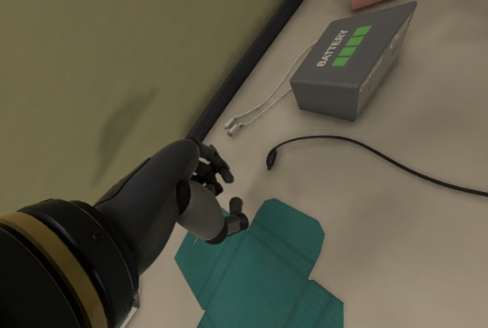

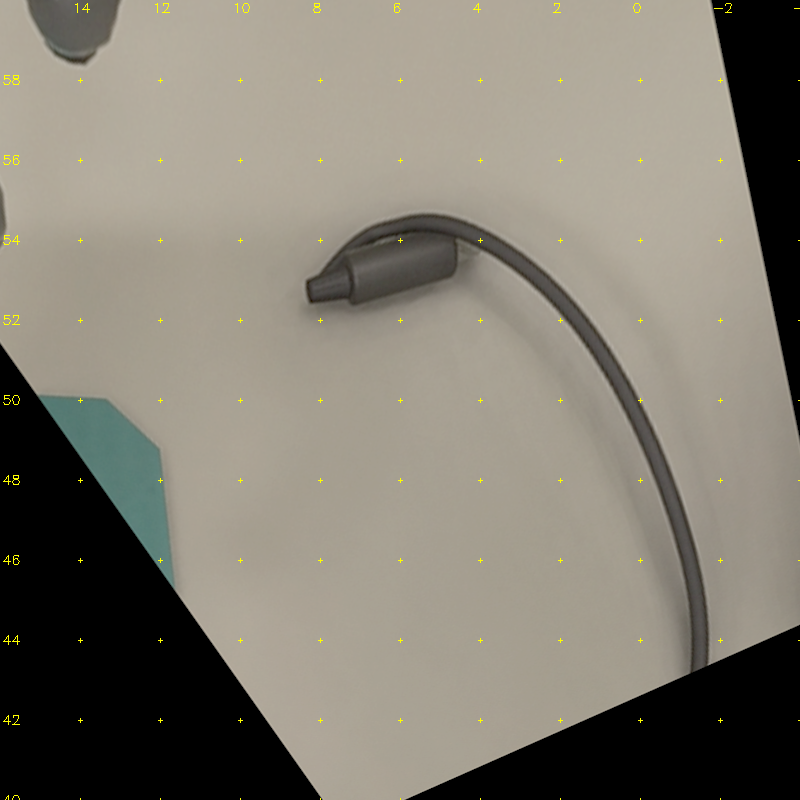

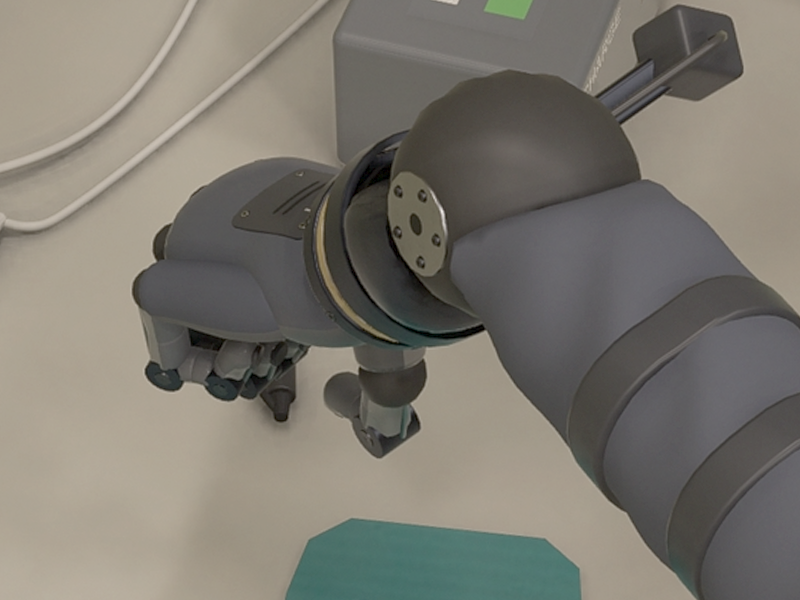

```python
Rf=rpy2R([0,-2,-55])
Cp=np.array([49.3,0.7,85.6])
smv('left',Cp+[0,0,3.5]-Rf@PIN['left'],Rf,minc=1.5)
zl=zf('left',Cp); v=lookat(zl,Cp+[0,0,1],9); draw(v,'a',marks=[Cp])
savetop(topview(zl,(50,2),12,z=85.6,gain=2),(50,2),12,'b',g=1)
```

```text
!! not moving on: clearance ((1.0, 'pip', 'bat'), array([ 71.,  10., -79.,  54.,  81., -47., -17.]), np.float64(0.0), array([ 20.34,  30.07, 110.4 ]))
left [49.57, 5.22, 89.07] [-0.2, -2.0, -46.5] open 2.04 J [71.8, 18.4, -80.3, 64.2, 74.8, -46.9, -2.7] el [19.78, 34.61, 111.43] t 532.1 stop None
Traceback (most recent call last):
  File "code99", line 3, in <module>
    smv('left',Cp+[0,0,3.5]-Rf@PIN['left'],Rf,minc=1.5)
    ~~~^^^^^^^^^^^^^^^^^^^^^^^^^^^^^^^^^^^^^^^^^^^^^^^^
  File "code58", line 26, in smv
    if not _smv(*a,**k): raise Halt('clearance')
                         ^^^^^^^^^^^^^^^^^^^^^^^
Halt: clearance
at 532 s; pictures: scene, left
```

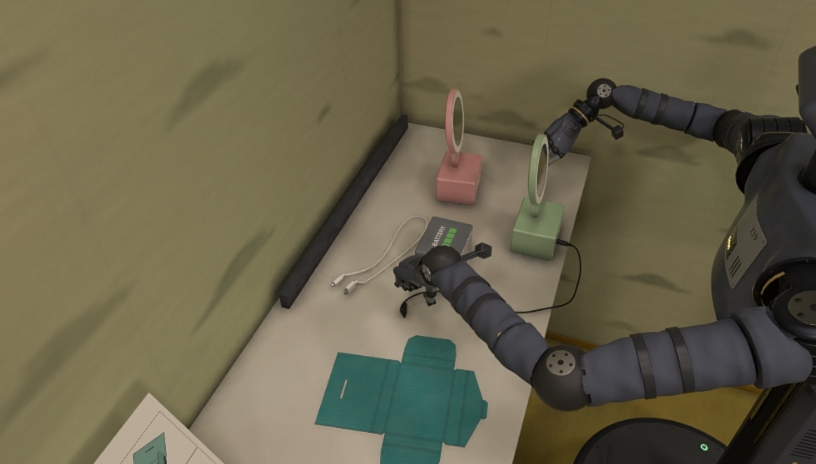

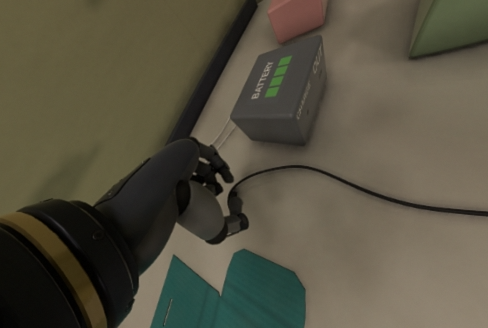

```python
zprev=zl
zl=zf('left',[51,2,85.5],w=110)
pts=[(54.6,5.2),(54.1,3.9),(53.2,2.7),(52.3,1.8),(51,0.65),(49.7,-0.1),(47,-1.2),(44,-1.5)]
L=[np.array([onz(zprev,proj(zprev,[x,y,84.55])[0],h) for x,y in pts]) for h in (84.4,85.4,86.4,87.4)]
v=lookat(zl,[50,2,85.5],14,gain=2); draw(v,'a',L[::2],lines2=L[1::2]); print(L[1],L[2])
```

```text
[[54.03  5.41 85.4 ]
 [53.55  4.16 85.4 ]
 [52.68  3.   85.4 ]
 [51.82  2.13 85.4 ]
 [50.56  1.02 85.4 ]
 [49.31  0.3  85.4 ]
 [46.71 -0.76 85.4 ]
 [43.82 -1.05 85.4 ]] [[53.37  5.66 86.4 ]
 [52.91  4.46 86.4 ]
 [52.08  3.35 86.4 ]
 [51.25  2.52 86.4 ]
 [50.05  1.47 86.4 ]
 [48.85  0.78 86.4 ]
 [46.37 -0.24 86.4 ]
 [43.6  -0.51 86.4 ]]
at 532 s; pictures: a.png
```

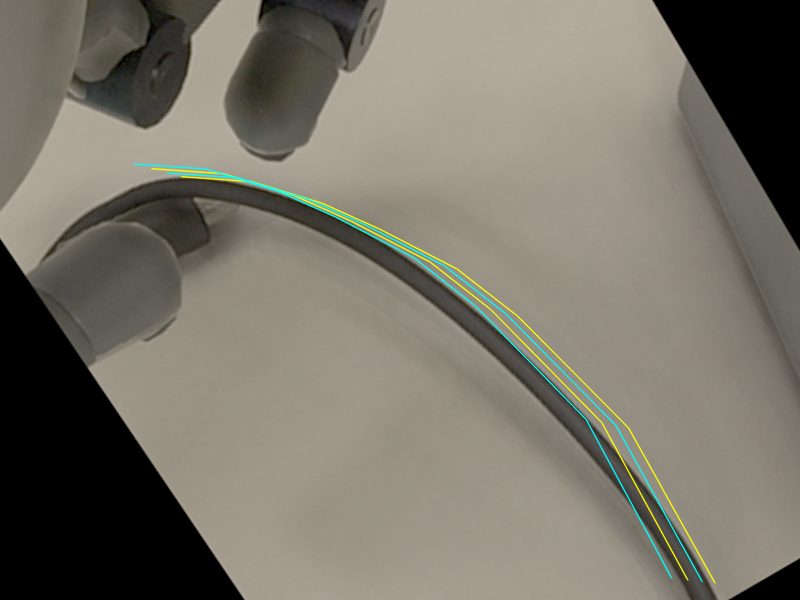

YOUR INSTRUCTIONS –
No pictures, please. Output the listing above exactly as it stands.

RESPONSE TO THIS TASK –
```python
Rf=rpy2R([0,-2,-55])
Cp=np.array([49.3,0.7,85.6])
smv('left',Cp+[0,0,3.5]-Rf@PIN['left'],Rf,minc=1.5)
zl=zf('left',Cp); v=lookat(zl,Cp+[0,0,1],9); draw(v,'a',marks=[Cp])
savetop(topview(zl,(50,2),12,z=85.6,gain=2),(50,2),12,'b',g=1)
```

```text
!! not moving on: clearance ((1.0, 'pip', 'bat'), array([ 71.,  10., -79.,  54.,  81., -47., -17.]), np.float64(0.0), array([ 20.34,  30.07, 110.4 ]))
left [49.57, 5.22, 89.07] [-0.2, -2.0, -46.5] open 2.04 J [71.8, 18.4, -80.3, 64.2, 74.8, -46.9, -2.7] el [19.78, 34.61, 111.43] t 532.1 stop None
Traceback (most recent call last):
  File "code99", line 3, in <module>
    smv('left',Cp+[0,0,3.5]-Rf@PIN['left'],Rf,minc=1.5)
    ~~~^^^^^^^^^^^^^^^^^^^^^^^^^^^^^^^^^^^^^^^^^^^^^^^^
  File "code58", line 26, in smv
    if not _smv(*a,**k): raise Halt('clearance')
                         ^^^^^^^^^^^^^^^^^^^^^^^
Halt: clearance
at 532 s; pictures: scene, left
```



```python
zprev=zl
zl=zf('left',[51,2,85.5],w=110)
pts=[(54.6,5.2),(54.1,3.9),(53.2,2.7),(52.3,1.8),(51,0.65),(49.7,-0.1),(47,-1.2),(44,-1.5)]
L=[np.array([onz(zprev,proj(zprev,[x,y,84.55])[0],h) for x,y in pts]) for h in (84.4,85.4,86.4,87.4)]
v=lookat(zl,[50,2,85.5],14,gain=2); draw(v,'a',L[::2],lines2=L[1::2]); print(L[1],L[2])
```

```text
[[54.03  5.41 85.4 ]
 [53.55  4.16 85.4 ]
 [52.68  3.   85.4 ]
 [51.82  2.13 85.4 ]
 [50.56  1.02 85.4 ]
 [49.31  0.3  85.4 ]
 [46.71 -0.76 85.4 ]
 [43.82 -1.05 85.4 ]] [[53.37  5.66 86.4 ]
 [52.91  4.46 86.4 ]
 [52.08  3.35 86.4 ]
 [51.25  2.52 86.4 ]
 [50.05  1.47 86.4 ]
 [48.85  0.78 86.4 ]
 [46.37 -0.24 86.4 ]
 [43.6  -0.51 86.4 ]]
at 532 s; pictures: a.png
```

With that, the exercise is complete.